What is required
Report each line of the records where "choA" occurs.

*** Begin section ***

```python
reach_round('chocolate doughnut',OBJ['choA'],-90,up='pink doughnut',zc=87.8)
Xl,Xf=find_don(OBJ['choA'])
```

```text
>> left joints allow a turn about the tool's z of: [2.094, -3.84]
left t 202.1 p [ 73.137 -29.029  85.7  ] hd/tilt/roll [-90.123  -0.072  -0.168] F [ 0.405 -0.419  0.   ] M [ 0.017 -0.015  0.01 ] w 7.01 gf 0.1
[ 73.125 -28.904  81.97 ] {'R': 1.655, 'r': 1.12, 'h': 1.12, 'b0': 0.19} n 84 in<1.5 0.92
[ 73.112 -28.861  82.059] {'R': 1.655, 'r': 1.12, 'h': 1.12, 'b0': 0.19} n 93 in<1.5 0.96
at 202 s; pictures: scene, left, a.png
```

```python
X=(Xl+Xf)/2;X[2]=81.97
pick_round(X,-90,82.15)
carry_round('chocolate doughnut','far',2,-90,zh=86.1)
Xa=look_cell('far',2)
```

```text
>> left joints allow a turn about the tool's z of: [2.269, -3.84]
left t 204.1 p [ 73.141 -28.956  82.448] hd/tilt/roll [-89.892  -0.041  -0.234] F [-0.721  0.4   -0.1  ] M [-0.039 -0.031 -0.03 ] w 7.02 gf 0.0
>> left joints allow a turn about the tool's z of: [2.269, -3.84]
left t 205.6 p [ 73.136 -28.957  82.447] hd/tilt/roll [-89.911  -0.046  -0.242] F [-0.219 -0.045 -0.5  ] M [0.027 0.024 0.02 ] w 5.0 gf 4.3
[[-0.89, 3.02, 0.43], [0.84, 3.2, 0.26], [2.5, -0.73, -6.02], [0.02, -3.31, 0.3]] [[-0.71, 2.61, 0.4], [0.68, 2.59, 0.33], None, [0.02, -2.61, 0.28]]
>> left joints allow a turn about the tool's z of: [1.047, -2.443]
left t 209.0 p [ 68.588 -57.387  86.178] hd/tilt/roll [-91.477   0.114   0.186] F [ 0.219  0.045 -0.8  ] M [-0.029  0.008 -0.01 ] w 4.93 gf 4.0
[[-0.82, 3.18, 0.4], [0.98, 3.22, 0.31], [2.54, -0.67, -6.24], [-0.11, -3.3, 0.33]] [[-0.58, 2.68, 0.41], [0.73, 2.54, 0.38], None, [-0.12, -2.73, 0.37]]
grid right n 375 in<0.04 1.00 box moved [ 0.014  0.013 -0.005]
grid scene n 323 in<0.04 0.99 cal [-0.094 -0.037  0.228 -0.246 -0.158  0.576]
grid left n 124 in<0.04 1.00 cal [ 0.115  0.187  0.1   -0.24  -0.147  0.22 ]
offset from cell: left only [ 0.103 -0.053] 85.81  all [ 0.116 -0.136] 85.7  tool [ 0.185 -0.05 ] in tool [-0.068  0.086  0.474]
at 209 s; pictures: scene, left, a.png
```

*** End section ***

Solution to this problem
reach_round('chocolate doughnut',OBJ['choA'],-90,up='pink doughnut',zc=87.8)
Xl,Xf=find_don(OBJ['choA'])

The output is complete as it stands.